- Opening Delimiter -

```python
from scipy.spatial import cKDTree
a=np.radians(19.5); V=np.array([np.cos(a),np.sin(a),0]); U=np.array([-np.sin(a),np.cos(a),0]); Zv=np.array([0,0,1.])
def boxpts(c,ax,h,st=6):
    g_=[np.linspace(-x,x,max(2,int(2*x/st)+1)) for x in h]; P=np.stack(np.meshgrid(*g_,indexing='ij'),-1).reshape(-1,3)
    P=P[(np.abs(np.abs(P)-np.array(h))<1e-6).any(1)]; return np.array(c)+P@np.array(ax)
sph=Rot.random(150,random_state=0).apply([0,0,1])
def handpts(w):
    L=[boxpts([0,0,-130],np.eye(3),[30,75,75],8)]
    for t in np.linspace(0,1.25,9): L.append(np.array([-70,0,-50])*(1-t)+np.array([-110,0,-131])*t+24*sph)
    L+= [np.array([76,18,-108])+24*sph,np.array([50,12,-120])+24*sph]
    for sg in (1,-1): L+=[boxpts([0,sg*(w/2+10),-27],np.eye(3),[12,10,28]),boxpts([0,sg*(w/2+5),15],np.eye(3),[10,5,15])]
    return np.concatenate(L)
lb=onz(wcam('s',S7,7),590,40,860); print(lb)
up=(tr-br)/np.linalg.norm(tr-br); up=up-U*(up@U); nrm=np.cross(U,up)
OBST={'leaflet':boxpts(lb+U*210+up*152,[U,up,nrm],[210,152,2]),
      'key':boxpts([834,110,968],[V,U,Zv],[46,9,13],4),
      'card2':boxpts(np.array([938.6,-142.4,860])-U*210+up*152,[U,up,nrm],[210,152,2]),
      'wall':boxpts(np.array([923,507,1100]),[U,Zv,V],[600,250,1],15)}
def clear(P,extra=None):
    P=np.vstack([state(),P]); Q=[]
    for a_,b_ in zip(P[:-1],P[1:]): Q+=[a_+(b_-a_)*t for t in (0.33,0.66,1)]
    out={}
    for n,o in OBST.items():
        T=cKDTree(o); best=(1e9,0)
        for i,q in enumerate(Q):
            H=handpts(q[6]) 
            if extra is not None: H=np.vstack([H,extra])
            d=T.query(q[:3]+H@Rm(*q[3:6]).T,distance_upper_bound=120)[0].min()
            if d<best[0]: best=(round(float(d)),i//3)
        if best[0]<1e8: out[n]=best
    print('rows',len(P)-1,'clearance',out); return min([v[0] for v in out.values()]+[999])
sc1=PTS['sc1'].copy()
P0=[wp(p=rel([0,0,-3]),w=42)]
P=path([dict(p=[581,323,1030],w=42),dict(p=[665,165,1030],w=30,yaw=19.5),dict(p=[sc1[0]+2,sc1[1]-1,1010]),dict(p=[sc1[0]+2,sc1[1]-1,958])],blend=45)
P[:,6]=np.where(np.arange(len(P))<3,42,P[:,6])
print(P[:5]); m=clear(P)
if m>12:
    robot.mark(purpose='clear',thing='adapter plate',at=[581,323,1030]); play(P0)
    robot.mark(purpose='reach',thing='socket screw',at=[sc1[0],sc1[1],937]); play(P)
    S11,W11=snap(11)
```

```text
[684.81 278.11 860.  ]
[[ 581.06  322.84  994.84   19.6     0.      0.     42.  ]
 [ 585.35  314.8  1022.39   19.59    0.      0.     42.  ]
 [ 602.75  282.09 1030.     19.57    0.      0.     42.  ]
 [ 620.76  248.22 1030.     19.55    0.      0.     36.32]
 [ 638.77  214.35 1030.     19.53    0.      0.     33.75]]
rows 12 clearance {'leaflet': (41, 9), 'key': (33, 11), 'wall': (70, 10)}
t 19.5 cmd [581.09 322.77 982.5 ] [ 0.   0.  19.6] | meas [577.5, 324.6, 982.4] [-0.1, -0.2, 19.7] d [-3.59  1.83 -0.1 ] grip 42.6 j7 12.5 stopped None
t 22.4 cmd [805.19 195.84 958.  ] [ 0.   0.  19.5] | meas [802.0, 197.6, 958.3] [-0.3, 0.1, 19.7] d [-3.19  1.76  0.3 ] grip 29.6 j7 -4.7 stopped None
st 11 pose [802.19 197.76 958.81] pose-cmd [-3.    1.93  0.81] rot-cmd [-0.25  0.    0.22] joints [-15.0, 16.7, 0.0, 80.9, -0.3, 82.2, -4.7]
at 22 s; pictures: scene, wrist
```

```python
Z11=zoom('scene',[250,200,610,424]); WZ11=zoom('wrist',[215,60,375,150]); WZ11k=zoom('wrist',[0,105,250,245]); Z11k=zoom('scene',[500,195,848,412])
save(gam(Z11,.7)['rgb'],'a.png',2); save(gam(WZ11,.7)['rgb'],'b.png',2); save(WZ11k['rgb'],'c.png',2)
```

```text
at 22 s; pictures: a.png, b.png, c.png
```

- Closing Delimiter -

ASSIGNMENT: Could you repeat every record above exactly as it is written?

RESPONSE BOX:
```python
from scipy.spatial import cKDTree
a=np.radians(19.5); V=np.array([np.cos(a),np.sin(a),0]); U=np.array([-np.sin(a),np.cos(a),0]); Zv=np.array([0,0,1.])
def boxpts(c,ax,h,st=6):
    g_=[np.linspace(-x,x,max(2,int(2*x/st)+1)) for x in h]; P=np.stack(np.meshgrid(*g_,indexing='ij'),-1).reshape(-1,3)
    P=P[(np.abs(np.abs(P)-np.array(h))<1e-6).any(1)]; return np.array(c)+P@np.array(ax)
sph=Rot.random(150,random_state=0).apply([0,0,1])
def handpts(w):
    L=[boxpts([0,0,-130],np.eye(3),[30,75,75],8)]
    for t in np.linspace(0,1.25,9): L.append(np.array([-70,0,-50])*(1-t)+np.array([-110,0,-131])*t+24*sph)
    L+= [np.array([76,18,-108])+24*sph,np.array([50,12,-120])+24*sph]
    for sg in (1,-1): L+=[boxpts([0,sg*(w/2+10),-27],np.eye(3),[12,10,28]),boxpts([0,sg*(w/2+5),15],np.eye(3),[10,5,15])]
    return np.concatenate(L)
lb=onz(wcam('s',S7,7),590,40,860); print(lb)
up=(tr-br)/np.linalg.norm(tr-br); up=up-U*(up@U); nrm=np.cross(U,up)
OBST={'leaflet':boxpts(lb+U*210+up*152,[U,up,nrm],[210,152,2]),
      'key':boxpts([834,110,968],[V,U,Zv],[46,9,13],4),
      'card2':boxpts(np.array([938.6,-142.4,860])-U*210+up*152,[U,up,nrm],[210,152,2]),
      'wall':boxpts(np.array([923,507,1100]),[U,Zv,V],[600,250,1],15)}
def clear(P,extra=None):
    P=np.vstack([state(),P]); Q=[]
    for a_,b_ in zip(P[:-1],P[1:]): Q+=[a_+(b_-a_)*t for t in (0.33,0.66,1)]
    out={}
    for n,o in OBST.items():
        T=cKDTree(o); best=(1e9,0)
        for i,q in enumerate(Q):
            H=handpts(q[6]) 
            if extra is not None: H=np.vstack([H,extra])
            d=T.query(q[:3]+H@Rm(*q[3:6]).T,distance_upper_bound=120)[0].min()
            if d<best[0]: best=(round(float(d)),i//3)
        if best[0]<1e8: out[n]=best
    print('rows',len(P)-1,'clearance',out); return min([v[0] for v in out.values()]+[999])
sc1=PTS['sc1'].copy()
P0=[wp(p=rel([0,0,-3]),w=42)]
P=path([dict(p=[581,323,1030],w=42),dict(p=[665,165,1030],w=30,yaw=19.5),dict(p=[sc1[0]+2,sc1[1]-1,1010]),dict(p=[sc1[0]+2,sc1[1]-1,958])],blend=45)
P[:,6]=np.where(np.arange(len(P))<3,42,P[:,6])
print(P[:5]); m=clear(P)
if m>12:
    robot.mark(purpose='clear',thing='adapter plate',at=[581,323,1030]); play(P0)
    robot.mark(purpose='reach',thing='socket screw',at=[sc1[0],sc1[1],937]); play(P)
    S11,W11=snap(11)
```

```text
[684.81 278.11 860.  ]
[[ 581.06  322.84  994.84   19.6     0.      0.     42.  ]
 [ 585.35  314.8  1022.39   19.59    0.      0.     42.  ]
 [ 602.75  282.09 1030.     19.57    0.      0.     42.  ]
 [ 620.76  248.22 1030.     19.55    0.      0.     36.32]
 [ 638.77  214.35 1030.     19.53    0.      0.     33.75]]
rows 12 clearance {'leaflet': (41, 9), 'key': (33, 11), 'wall': (70, 10)}
t 19.5 cmd [581.09 322.77 982.5 ] [ 0.   0.  19.6] | meas [577.5, 324.6, 982.4] [-0.1, -0.2, 19.7] d [-3.59  1.83 -0.1 ] grip 42.6 j7 12.5 stopped None
t 22.4 cmd [805.19 195.84 958.  ] [ 0.   0.  19.5] | meas [802.0, 197.6, 958.3] [-0.3, 0.1, 19.7] d [-3.19  1.76  0.3 ] grip 29.6 j7 -4.7 stopped None
st 11 pose [802.19 197.76 958.81] pose-cmd [-3.    1.93  0.81] rot-cmd [-0.25  0.    0.22] joints [-15.0, 16.7, 0.0, 80.9, -0.3, 82.2, -4.7]
at 22 s; pictures: scene, wrist
```

```python
Z11=zoom('scene',[250,200,610,424]); WZ11=zoom('wrist',[215,60,375,150]); WZ11k=zoom('wrist',[0,105,250,245]); Z11k=zoom('scene',[500,195,848,412])
save(gam(Z11,.7)['rgb'],'a.png',2); save(gam(WZ11,.7)['rgb'],'b.png',2); save(WZ11k['rgb'],'c.png',2)
```

```text
at 22 s; pictures: a.png, b.png, c.png
```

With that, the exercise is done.